Stepping in, casting the flashlight around, it is small, which makes her feel safe, as she feels when she closes herself in her closet, something she’s done since she was little and still sometimes does back home when her father gets to screaming at her older brother, who is, and has always been, in her father’s estimation, a shame on the family. The walls have wooden wainscoting three feet up, the rest painted marigold. Wrapped in her blanket, she crawls into the bed, Omisha feels snuggly enough to turn off the flashlight. She keeps the candle lit, the door open, so Marcus will see where she has gone.
“Fuckhead,” she says of Marcus, now amused, easily visualizing him in her head, holding his mouth to hold in his laughter, to hold in his delight. So cute, like a kid. “Love is so twisted,” she says to herself, pumping herself up, posturing, even if only to herself, as the tough girl.
She puts back on her wind sounds, breathing deep into her belly, exhaling, feeling herself as wind. This is the best part. Disintegrating, now she is only sound, now only air, she sleeps.
* * *
Marcus waves his flashlight around, over all the random machines that make a house function, large metal things, fogged gauges, thick iron pipes. He feels a wave of shame that he doesn’t know what any of them are. If left here to his own devices, he would be lost. In fact, he thinks that kid, Claude, is all right. It’s who that kid is, because of the things he knows, that makes Marcus lash out, makes him defensive as Marcus’s parents’ stories do. Mom grew up in rural Jamacia, Pop impoverished in New Orleans, but they both shared an experience. By the time they were half Marcus’s age, they’d learned to decapitate, bleed out, gut, and pluck a live chicken. At nineteen, Marcus still screams when he sees the occasional water bug or centipede that appears in the garden level of their brick row house.
When Marcus was applying to colleges, he told them he was thinking of anthropology as a major, that he was fascinated by ancient cultures and religions. His parents smiled as if he were being cute, brushing it off as one would a toddler offering navigational advice. Marcus wouldn’t be daydreaming his college years away, they reminded him. He would be majoring in something that drew on his strengths and would set him up for success. Something in tech, his parents decided. What they didn’t know was he’d been cheating in school since he was ten. His high grades in math and science revealed only a remarkable expertise in deception.

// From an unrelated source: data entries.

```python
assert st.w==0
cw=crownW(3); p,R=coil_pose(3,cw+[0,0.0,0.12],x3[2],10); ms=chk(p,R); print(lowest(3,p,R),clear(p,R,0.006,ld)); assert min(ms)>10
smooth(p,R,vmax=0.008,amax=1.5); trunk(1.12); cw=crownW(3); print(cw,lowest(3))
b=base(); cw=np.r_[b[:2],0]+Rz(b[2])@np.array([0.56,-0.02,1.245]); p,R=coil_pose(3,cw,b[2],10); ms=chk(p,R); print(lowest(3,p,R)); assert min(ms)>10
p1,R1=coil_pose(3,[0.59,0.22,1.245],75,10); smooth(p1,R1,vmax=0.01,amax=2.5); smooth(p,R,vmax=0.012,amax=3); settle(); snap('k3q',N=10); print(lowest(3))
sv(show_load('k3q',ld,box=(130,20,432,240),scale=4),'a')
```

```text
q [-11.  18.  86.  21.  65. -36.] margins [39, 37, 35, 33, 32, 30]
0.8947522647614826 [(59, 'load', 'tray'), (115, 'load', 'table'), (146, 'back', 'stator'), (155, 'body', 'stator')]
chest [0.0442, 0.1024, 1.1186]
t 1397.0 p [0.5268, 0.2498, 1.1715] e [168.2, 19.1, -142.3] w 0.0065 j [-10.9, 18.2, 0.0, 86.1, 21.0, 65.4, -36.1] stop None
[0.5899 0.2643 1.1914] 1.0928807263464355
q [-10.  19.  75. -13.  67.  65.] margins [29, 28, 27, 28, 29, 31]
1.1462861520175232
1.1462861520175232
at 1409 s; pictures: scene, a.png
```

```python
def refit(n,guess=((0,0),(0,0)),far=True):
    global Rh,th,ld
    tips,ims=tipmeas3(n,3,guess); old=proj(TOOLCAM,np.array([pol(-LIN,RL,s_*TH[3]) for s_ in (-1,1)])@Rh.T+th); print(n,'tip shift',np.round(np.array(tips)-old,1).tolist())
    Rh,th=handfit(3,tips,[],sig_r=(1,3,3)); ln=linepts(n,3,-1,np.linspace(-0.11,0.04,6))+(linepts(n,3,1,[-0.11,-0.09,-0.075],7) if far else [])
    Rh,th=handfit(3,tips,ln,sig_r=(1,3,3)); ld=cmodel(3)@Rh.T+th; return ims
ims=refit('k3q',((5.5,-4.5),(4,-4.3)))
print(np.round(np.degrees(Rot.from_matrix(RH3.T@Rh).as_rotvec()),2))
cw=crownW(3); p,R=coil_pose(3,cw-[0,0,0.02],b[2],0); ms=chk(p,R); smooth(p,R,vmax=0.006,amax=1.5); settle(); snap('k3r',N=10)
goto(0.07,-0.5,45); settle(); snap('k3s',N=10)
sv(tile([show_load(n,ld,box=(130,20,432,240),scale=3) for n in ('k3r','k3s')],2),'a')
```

The youngest of four, Marcus knew about the SAT, and he began plotting in the eighth grade. For years, once a week, he stole small amounts of money from his parents’ wallets for the express purpose of hiring someone, which he did, to take his test. The deception has continued into college. He’s pursued his academic interests, classes like Studies in Textiles of the Outer Banks, Afro-Christian Religions of the Caribbean, Visualizing Colonialism, and each semester he pays a kid who majors in cybersecurity to manufacture a fake link that he forwards to his parent showing fake grades in fake computer science classes.
Marcus’s beam of light finds a wall of bladed tools. Sick! An old scythe, clippers, numerous axes, many types of saws. One saw is fifteen feet long, with two handles on either side. He knows it from a book he read about men out west who chopped down redwoods in the 1800s. It’s a two-man crosscut saw.
He gets out his phone and turns on the flash and takes a photo of the whole wall. He wants a single shot of the crosscut saw. He takes it off the wall, stands it on the ground on its handles like a two-legged table. The blade’s a mess, clearly not used in decades, covered in rust. But touching the saw’s teeth, they are still sharp. He takes a photo of it. Seeing his phone has low battery life, he shuts it off to save what power it has. Marcus loves this kind of thing, artifacts of the past, imagining people back in the day.